A primeira oitiva da CPI (Comissão Parlamentar de Inquérito) das Contas Públicas, que investiga a saúde financeira do município, ouviu na tarde desta segunda-feira (18) o primeiro depoente, o secretário municipal de administração, Wilson do Prado, que apresentou dados da gestão de Nelsinho Trad (PMDB), Alcides Bernal e Gilmar Olarte, ambos PP.

“A primeira oitiva trouxe informações que precisam ser aprofundadas. Ainda falta a relação detalhada de cada servidor comissionado, concursado, celetista e convocado”, afirmou o presidente da CPI, vereador Eduardo Romero (PTdoB).

Uma das informações que o parlamentar quer confrontar e aprofundar é o número de comissionados apresentado pelo secretário. Os vereadores falam em mais de 1,3 mil, enquanto Prado aponta que são 1073.

“Hoje o impacto na folha com comissionados é de cerca de 5%, o que não é relevante do ponto de vista estratégico”, disse o secretário.

Na tabela apresentada por Wilson do Prado, no último ano da gestão de Nelsinho, o município tinha 839 servidores comissionados que representavam 4,6% da folha.
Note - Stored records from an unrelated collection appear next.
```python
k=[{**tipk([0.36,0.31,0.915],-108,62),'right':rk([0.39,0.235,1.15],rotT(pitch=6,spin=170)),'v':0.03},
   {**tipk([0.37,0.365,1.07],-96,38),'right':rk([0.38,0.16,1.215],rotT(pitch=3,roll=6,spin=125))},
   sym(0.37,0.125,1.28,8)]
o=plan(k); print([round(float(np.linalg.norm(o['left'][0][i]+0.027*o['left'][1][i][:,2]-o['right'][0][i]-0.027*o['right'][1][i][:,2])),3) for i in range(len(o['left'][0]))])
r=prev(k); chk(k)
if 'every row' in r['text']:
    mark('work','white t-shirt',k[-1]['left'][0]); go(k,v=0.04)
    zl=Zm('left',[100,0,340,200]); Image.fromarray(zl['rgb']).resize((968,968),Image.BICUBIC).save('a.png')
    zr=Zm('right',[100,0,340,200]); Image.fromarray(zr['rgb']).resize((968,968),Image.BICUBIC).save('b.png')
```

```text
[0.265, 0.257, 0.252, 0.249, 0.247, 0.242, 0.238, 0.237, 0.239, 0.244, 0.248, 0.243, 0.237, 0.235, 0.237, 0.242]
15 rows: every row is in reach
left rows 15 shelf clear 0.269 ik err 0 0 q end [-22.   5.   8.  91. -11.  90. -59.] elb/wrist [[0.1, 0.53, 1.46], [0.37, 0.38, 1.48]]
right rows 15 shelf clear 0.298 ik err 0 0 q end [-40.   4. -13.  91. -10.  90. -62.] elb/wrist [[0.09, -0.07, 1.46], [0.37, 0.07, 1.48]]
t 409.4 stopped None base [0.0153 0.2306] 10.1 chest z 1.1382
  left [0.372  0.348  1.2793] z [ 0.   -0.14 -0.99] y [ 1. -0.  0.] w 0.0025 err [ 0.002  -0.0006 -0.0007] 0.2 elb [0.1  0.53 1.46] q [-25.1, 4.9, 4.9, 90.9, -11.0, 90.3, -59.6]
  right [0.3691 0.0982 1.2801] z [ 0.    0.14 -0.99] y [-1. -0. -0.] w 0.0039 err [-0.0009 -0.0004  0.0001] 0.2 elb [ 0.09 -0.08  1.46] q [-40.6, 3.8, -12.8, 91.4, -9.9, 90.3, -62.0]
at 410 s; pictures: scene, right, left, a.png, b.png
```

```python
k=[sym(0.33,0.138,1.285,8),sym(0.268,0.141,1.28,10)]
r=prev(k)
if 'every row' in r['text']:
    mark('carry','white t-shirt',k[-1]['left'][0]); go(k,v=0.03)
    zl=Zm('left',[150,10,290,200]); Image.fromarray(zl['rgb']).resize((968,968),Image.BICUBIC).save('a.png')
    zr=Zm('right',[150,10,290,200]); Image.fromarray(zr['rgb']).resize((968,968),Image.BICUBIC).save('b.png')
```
Já no primeiro ano de Bernal, esse percentual caiu para 2,5% (R$ 1,8 milhão) e o número de servidores para 790. Olarte completou um ano à frente da Prefeitura com, segundo ele, 1073 comissionados, que representam 5,2% (R$ 5 milhões) da folha, o dobro de seu antecessor.

O secretário explicou que desde o dia 6 de janeiro deste ano, a prefeitura proibiu novas nomeações de comissionados e ainda sugeriu a cada secretaria que diminua em 20% o número de funcionários não efetivos. Outra solicitação feita foi a redução dos gastos com custeio (energia, água e telefone, por exemplo), em pelo 30% para cada pasta.

O depoente ainda apresentou justificativas que geraram impacto na folha do município, fazendo com que a prefeitura atingisse o chamado ‘limite prudencial’ da LRF (Lei de Responsabilidade Fiscal), o que a impossibilita de conceder quaisquer reajustes aos servidores.

Entre estes motivos estão o piso nacional para agente comunitário, que onerou em R$ 2,3 milhões a folha, e o aumento de gratificações para algumas categorias, como os guardas municipais.

O cumprimento do piso nacional de 20 horas para professores mais 1/3 (um terço) de hora atividade, que elevou de R$ 20 milhões em maio de 2012 para atuais R$ 40 milhões a folha salarial do magistério, é outro motivo. Prado explica que nos últimos os reajustes da categoria sempre foram superiores à inflação do período. Em 2014, por exemplo, a recomposição salarial para atendimento da legislação foi de 26,8%, frente à inflação de 5,5% no mesmo período.

O aumento no número de salas de aula e unidades de saúde, também provocaram aumento na folha, sem a entrada de repasses esperados pelo município, como o reajuste a menor do IPTU (Imposto Predial e Territorial Urbano) e diminuição do repasse do ICMS (Imposto sobre Circulação de Mercadorias e Serviços), que, segundo a prefeitura, retirou R$ 100 milhões do caixa de Campo Grande.

Apesar de garantir que haverá aumento nos cortes de gratificações, que a partir do próximo mês serão estendidos a comissionados em cargos de chefia e direção, o secretário garantiu que não houve diminuição nos serviços públicos oferecidos pela prefeitura.

“Os cortes são passageiros. Estamos fazendo adequações da folha com a receita e uma readequação do serviço às necessidades do município”, finalizou o secretário.

A próxima reunião da CPI está marcada para a próxima quarta-feira (20), quando os vereadores decidirão quem será o próximo secretário a ser ouvido na Câmara.